19h35, le train arrive en gare de Narbonne, je vais devoir descendre mon vélo dont la roue avant est prisonnière du croché auquel il est suspendu. La SNCF à bien fait les choses pour des vélos de course ou de ville, mais il n'ont pas imaginé que l'on pourrait inventer des vélo du type VTT dont le diamètre des pneumatiques est environ le double de celui d'un vélo conventionnel. Ainsi, j'éprouve autant de difficultés à le libérer que j'en ai eu à le suspendre, surtout que tel qu'il est équipé, il doit friser les 16 ou 17 Kg.

La préposée aux billets avait bien insisté sur le fait que je devrais monter mon vélo seul dans le wagon à bagages, et j'ose à peine imaginer ce que ferait une personne d'une soixantaine d'années dans une situation identique. Le contrôleur, nonchalamment appuyé contre la cloison du wagon me regarde me débattre comme un beau diable et ne daigne m'accorder un semblant d'assistance que lorsqu'il ne peut vraiment plus décemment faire autrement.
Non contant qu'il soit impossible de se déplacer avec la SNCF après le 15 Août en franque en compagnie de son vélo entre Port la Nouvelle et Toulouse, il ne faut de plus surtout pas espérer une quelconque assistance de la part de son personnel. Il est vrai qu'avec un tel sens du Service Public, le dit personnel a toutes les chances de pointer rapidement à l'ANPE.

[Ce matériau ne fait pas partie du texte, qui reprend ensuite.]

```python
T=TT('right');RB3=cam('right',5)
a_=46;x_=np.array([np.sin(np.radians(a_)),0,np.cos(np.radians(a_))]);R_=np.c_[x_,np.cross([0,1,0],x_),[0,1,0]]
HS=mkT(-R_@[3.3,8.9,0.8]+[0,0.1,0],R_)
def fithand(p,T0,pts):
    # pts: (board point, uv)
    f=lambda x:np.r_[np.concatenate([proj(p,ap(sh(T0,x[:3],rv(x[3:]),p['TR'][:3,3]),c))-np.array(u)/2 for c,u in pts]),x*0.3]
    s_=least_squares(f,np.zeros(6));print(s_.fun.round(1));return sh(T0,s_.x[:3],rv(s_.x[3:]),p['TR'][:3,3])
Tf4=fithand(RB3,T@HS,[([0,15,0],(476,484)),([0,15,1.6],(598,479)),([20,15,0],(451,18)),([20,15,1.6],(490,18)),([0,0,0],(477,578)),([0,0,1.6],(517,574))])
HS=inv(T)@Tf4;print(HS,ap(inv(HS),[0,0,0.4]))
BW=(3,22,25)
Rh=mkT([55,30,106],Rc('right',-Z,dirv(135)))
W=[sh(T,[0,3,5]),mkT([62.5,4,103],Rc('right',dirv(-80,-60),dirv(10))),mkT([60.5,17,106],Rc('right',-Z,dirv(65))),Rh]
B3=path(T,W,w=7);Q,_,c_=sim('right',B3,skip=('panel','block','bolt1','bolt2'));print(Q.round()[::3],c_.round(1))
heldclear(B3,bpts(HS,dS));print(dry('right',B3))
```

Une fois sur le quai, je vise un des premiers hôtels en face de la gare, est c'est partie pour une douche salvatrice. Je vais m'en tirer pour 200 F de dépassement de budget (cette nuit n'étant pas comprise dans celui-ci).

Le retour de
l'enfant prodigue
Ou,
Le jour le plus long

7h15, déjà réveillé. Il fait chaud. Trop chaud déjà, ça promet ! Ayant pris une douche, je décide d'aller petit déjeuner.

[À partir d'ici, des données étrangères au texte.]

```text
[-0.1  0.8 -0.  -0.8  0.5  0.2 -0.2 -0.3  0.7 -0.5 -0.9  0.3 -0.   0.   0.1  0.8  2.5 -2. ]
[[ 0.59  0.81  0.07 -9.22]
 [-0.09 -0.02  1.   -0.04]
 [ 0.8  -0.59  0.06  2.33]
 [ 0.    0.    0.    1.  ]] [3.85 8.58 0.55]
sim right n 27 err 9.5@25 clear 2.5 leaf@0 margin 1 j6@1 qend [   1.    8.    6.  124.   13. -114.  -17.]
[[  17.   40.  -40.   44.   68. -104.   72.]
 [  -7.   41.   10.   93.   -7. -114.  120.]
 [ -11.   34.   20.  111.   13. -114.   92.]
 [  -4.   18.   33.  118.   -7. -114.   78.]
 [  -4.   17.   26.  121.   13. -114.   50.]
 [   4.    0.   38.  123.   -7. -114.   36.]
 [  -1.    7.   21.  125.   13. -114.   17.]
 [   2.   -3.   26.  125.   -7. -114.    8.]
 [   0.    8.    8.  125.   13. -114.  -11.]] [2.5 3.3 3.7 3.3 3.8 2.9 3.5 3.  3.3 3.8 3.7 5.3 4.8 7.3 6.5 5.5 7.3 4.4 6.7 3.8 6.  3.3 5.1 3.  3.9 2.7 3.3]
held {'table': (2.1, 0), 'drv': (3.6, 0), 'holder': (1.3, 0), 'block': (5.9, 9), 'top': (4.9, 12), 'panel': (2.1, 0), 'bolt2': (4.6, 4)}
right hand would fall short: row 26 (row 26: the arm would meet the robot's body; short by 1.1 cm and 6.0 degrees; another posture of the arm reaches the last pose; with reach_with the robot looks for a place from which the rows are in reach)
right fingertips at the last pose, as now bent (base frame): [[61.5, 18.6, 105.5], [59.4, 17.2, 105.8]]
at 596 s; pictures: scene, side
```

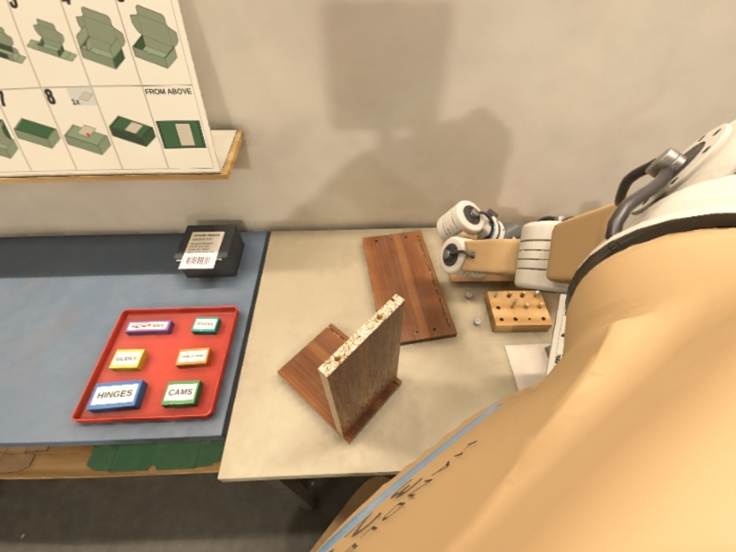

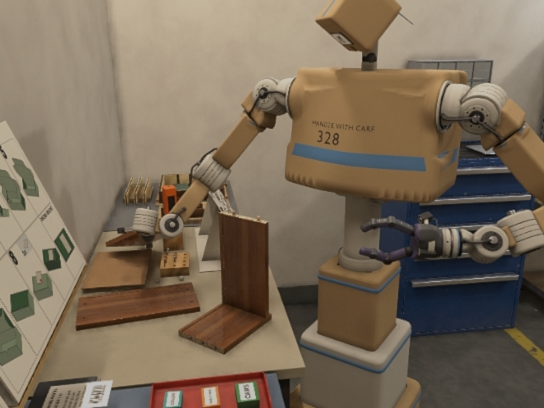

Après un petit déjeuner qui ne cassait rien, me voici de nouveau équipé de pieds en cape, prêt à partir à la recherche d'une carte IGN au 100000éme (avec relief) Toulouse / Carcassonne. Après avoir tourné en VTT jusqu'au centre ville, je reviens bredouille pour me rendre compte qu'elle était disponible au kiosque à journaux de la gare.

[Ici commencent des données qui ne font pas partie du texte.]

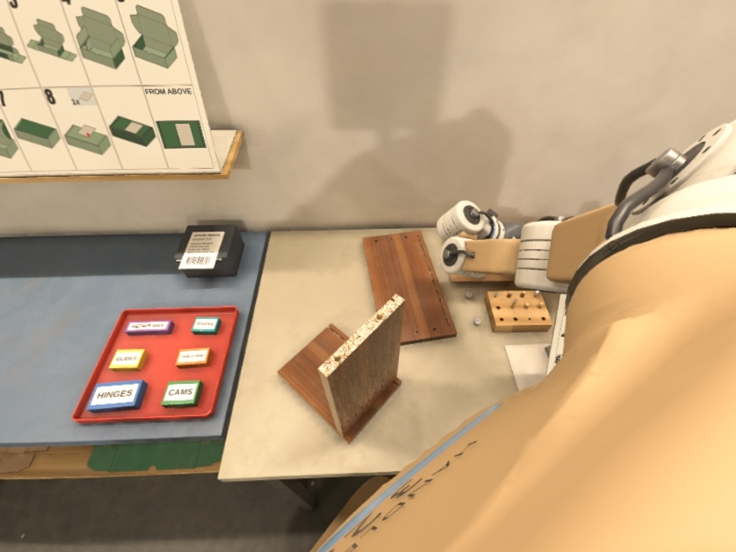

A l'heure prévue, mon train entre en dans ladite, qui d'ailleurs jouit. Quelques instants plus tard, je me bats de nouveau avec mon vélo et leur crochet attache vélo rétrograde.
Installé dans mon fauteuil de 2ème classe, j'étudie le meilleur pliage de la carte, celui le plus approprié à mon lecteur -en plastique souple translucide- qui me permettra de la consulter le plus aisément. Puis, je commence à étudier le parcours, mon calvaire, mon futur chemin de croix, la journée promettant d'être caniculaire, et elle le sera !...

Le grand départ

10h15, sur le quai de la gare, je cherche des yeux mon chemin. Après avoir airé quelques instants de droite et de gauche dans cette ville que je veux quitter mais qui ne veut pas me lâcher, je fini par trouver la route de mon supplice futur.

Vivre ou mourir

10h30, sur le macadam. J'ai décidé, afin de gagner du temps, de prendre la D33 jusqu'à BRAM, soit 21 Km de Carcassonne. Dans l'idéal, je comptais même continuer cette départementale jusqu'à Castelnaudary, puisque de Rouge, elle devenait petite et Jaune sur ma carte IGN.
En fait, après seulement 10 Km de peur au ventre, de stress épouvantable en raison d'une circulation routière touffue, je décide de quitter la route pour le bord du canal. 10 Km durant lesquels nombre de cons monstrueux s'amusent à me tailler des shorts sur mesure. Je ne peux décemment rouler sur le côté gauche, la chaussée étant épouvantablement étroite. Les automobilistes et les chauffeurs poids lourds auraient tôt fait de me jeter dans le fossé. Ne voulant pas finir ma vie sous les roues d'un "1,5gr d'alcool" ou d'un "Merde ! ma cigarette !", je quitte cette voie qui pue la mort et vais me casser le fion au bord de l'eau. Ainsi que le disait ma mère qui est une sage femme : "mieux vaut d'art que j'aimais !". A dieu moyenne mirobolante de 15 Km/h.

Le dur combat contre
dame nature

La réalité dépasse toutes mes prévisions et mes craintes les plus surréalistes. J'évolue en terrain extrêmement difficile, trop souvent à découvert, dardé des rayons ardents d'un astre implacable (comme le diraient tant d'écrivains à l'incommensurable tallent). J'avance difficilement à plus de 15 Km/h. Plus souvent à 11 ou 12 Km/h qu'à 16 ou 18, qui sont état d'exception.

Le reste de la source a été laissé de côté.